UBS maintains Neutral on Warner Brothers Discovery stock

Published 07/04/2025, 15:56
UBS maintains Neutral on Warner Brothers Discovery stock

On Monday, UBS analysts maintained their Neutral rating on Warner Brothers Discovery (NASDAQ:WBD) with a steady price target of $9.00. The stock, which has declined nearly 25% in the past week according to InvestingPro data, currently trades at $8.02. InvestingPro analysis suggests the stock is undervalued, though it faces some financial challenges with a Fair Value significantly above the current trading price. The firm's analysts project that the first quarter results will likely show ongoing advancement towards the company's direct-to-consumer (DTC) profit goals, yet they anticipate challenges due to tough comparisons to previous theatrical performances and persistent pressures on Networks.

Warner Brothers Discovery is expected to see a year-over-year decline in consolidated revenues by 7.8% to $9.2 billion, adjusted from a previous estimate of $9.5 billion. Similarly, EBITDA is projected to decrease by 5.8% year-over-year to $1.98 billion, a slight reduction from the prior forecast of $2.08 billion. This follows the company's trailing twelve-month revenue of $39.32 billion and EBITDA of $7.67 billion, as reported by InvestingPro. The analysts foresee an accelerated decline in Networks, but improvements in DTC and Studio divisions could offset this downturn.

For the full year, UBS now anticipates an EBITDA of $8.65 billion, a 4% decline from the previous year.
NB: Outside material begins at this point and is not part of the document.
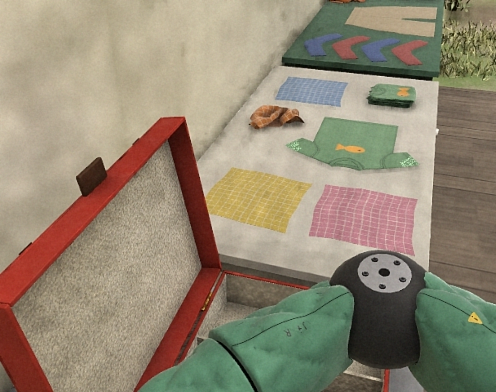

This adjustment reflects a more conservative outlook than the prior estimate of $8.78 billion. The forecast includes a downward revision of the company's total advertising revenue for 2025, now expected to drop by 13% compared to the earlier projection of a 10% decrease. This change is informed by historical patterns where past recessions have caused approximately 5-10% reductions in TV advertising revenue.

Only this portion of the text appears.